This doesn’t mean that Clousers will work on fish in all areas. I have fished Clousers at the mouth of the Santa Ana River and in Huntington Beach on several occasions and have not yet caught a corbina there on one. Still, using Clousers provides a good chance at catching a corbina because they resemble a number of small food items they eat. They also catch a lot of halibut. I have had several corbina ready to eat the fly only to have a halibut come from nowhere and take the fly away from them. Hate it when that happens. Grin…

Shallow, calm water corbina will usually spook from a #2 clouser hitting the water unless it lands about ten feet away from them. A #6 can safely land three or four feet away. The deeper the water the less spooky they are, which should give you some insight into catching more of these fish. Fish in the surf are not as sensitive to fly size and depending on water clarity, larger Clousers to size 2/0 can be used.

If you find the need for heavier flies, tie up some with heavier eyes. The six inch mega Clousers I use for halibut have 1/8 ounce eyes. Don’t be tempted to use split shot. It will snag on something and the damage to the leader from the crimp will substantially weaken the leader. Split shot also makes casting more difficult unless it is placed right up against the eye of the fly.

One of the best tips I can share with you is the use of 1/16 to 1/4 ounce black cone slip sinkers from Bullet Weights. The type the bass fishermen use while fishing plastic worms. If applied on the short shock leader they stay close to the fly while casting and the corbina love this combo. The faster sink rate while fishing deeper water means more time fishing and less time spent waiting for the fly to hit bottom. The weight also protects the knot from abrasion at the hook eye.
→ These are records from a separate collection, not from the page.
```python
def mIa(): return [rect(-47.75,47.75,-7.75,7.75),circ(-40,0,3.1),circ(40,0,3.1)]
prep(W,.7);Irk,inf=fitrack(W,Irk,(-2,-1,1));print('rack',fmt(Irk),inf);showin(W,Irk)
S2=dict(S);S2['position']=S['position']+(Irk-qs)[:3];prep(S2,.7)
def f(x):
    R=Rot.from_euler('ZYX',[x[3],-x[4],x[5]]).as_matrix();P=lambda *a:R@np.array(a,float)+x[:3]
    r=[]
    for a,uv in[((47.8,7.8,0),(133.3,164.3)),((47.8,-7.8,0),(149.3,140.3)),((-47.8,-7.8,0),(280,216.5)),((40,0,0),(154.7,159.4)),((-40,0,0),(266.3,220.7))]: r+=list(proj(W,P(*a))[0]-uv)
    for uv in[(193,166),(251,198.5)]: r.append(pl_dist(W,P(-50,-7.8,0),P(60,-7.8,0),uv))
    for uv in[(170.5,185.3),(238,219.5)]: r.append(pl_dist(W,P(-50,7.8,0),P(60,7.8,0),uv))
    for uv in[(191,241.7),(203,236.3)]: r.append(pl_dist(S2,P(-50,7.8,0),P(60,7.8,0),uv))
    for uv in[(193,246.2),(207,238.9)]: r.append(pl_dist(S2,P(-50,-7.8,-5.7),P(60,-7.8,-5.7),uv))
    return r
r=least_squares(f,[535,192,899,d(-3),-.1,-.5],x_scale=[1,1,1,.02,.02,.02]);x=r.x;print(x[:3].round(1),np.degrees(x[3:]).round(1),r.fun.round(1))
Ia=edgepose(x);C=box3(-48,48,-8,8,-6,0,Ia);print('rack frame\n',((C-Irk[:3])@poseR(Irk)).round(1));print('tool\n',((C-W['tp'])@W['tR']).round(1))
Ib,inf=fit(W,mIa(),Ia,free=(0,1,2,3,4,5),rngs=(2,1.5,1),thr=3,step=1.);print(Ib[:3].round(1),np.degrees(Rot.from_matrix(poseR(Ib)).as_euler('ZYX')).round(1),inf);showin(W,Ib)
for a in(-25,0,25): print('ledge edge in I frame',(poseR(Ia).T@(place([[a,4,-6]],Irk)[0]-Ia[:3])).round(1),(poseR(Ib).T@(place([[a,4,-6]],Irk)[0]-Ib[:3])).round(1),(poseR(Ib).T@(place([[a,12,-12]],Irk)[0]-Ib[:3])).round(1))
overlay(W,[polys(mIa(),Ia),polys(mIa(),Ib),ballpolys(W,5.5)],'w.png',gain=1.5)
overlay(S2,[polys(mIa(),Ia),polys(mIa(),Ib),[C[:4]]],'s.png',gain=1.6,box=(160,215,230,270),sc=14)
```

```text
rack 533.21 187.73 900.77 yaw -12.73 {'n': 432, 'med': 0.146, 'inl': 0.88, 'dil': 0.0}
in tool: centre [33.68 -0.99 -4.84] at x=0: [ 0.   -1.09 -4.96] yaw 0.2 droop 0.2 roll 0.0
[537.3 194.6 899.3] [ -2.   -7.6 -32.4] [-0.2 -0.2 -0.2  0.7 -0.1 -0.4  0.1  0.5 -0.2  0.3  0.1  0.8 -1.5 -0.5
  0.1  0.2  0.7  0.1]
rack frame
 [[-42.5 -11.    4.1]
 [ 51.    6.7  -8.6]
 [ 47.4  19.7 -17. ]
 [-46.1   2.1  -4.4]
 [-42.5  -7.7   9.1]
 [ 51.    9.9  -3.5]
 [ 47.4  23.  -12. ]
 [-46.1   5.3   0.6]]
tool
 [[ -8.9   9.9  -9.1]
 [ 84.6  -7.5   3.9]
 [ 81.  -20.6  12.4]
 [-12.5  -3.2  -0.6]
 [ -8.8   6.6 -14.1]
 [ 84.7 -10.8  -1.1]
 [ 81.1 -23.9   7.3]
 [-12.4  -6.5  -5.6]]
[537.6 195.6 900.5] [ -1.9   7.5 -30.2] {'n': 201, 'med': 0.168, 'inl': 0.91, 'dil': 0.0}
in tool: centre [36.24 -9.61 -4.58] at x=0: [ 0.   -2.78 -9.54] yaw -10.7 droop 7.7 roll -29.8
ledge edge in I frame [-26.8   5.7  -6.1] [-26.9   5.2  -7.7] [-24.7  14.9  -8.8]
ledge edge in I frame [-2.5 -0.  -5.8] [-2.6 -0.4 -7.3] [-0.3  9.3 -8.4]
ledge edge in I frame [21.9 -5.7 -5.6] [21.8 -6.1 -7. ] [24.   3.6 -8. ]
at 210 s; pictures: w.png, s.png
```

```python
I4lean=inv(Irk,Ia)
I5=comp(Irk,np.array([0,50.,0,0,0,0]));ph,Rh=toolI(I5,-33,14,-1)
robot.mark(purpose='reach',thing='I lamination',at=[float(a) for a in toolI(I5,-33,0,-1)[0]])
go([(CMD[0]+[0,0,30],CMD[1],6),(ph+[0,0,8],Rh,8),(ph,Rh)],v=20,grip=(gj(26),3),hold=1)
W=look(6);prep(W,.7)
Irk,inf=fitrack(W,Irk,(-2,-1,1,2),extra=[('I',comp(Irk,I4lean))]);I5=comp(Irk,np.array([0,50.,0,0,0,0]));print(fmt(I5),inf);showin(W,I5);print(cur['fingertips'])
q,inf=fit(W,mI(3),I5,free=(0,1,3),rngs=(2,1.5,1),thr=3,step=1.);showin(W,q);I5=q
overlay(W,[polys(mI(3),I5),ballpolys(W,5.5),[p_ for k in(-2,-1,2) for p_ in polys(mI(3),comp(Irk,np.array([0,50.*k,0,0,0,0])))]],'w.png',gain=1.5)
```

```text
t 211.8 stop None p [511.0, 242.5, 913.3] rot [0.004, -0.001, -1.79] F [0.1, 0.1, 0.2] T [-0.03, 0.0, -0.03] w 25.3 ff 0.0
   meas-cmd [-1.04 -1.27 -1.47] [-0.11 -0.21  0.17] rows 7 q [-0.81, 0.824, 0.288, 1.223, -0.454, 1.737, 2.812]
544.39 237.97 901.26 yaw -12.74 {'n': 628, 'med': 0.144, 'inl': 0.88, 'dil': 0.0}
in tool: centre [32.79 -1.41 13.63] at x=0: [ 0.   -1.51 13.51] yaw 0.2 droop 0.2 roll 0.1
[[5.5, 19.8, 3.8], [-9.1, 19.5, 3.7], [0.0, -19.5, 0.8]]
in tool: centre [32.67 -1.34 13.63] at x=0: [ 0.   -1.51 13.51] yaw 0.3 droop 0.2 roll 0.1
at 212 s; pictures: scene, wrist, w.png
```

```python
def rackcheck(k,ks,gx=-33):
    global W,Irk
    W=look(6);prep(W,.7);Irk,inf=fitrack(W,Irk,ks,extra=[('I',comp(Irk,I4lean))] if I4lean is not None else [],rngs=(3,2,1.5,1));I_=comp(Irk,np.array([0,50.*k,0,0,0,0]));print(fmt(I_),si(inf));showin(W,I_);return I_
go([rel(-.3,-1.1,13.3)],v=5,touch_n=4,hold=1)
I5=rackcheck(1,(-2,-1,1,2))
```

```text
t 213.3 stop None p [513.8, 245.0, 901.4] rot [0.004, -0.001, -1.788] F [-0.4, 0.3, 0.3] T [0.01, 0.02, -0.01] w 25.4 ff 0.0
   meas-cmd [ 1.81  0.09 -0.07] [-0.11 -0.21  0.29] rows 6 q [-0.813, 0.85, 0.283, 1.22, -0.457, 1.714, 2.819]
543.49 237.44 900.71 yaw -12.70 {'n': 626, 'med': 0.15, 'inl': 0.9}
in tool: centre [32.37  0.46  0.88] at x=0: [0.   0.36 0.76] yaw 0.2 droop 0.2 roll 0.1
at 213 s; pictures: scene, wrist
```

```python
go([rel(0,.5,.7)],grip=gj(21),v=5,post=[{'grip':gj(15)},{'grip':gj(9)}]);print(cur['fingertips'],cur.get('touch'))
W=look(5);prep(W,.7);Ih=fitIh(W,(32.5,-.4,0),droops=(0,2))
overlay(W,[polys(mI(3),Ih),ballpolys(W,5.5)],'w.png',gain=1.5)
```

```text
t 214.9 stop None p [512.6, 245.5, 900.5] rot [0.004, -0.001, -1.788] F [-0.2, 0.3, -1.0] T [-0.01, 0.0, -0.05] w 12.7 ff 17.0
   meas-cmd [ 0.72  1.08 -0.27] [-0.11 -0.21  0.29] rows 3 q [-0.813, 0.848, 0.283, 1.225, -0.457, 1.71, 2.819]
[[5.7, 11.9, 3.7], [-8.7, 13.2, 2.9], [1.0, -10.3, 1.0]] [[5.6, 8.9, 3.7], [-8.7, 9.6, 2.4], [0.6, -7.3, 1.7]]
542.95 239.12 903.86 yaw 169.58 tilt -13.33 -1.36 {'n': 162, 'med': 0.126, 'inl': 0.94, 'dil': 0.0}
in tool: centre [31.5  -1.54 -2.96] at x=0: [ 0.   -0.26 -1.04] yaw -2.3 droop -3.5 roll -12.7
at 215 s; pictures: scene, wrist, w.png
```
Keen Observation To Details Pays Off

It’s important to keep your eyes open and be aware of what is happening around you. For instance, if two anglers are fishing together, using the same pattern, tied from the same type of materials and one is catching fish but the other isn’t, the reason could be head cement. Yes indeed! A friend I fish with often, used red nail polish to color the eyes of his Clousers and when he opens his fly box the odor will nearly knock you out. He wonders why he doesn’tt catch fish. Do your tying materials smell like mothballs? Wash them before tying up your favorite patterns. Remember, this fish has a super sense of smell and it’s been my experience they don’t like unnatural orders.

Did you wait until you got to the beach to apply sun block or did you apply it at home where you could properly wash your hands? Before fishing, scrub your hands with wet beach sand to remove any oils. Check the color of your leader material. Does it disappear in the water. Or does it glint under water as the light is transmitted down the leader to the fly. I could go on but you get the idea. Learn to be observant. These small but important details will boost your chance of success.

Fly Line Selection

For me, sinking lines are not the answer. They usually spook fish. I have tried sinking and the low visibility, slow sinking “clear” lines on several occasions with almost zero results. Inevitably I switch back to a floating fly line and start catching fish. My friends have experienced the same thing many times. In the surf the surge will wrap a sinking line around every little obstruction on the bottom. You will loose control of the fly and you will seldom feel a strike. This problem is even more pronounced when you cast at a shallow angle to the beach. Another benefit of the floating line is during the strip. Depending on the depth of the water and the angle of the leader to the bottom you can hop the fly off the bottom with a sharp strip or slow the strip down a little and work the fly right on the sand. In my experience, a floating line has proved best.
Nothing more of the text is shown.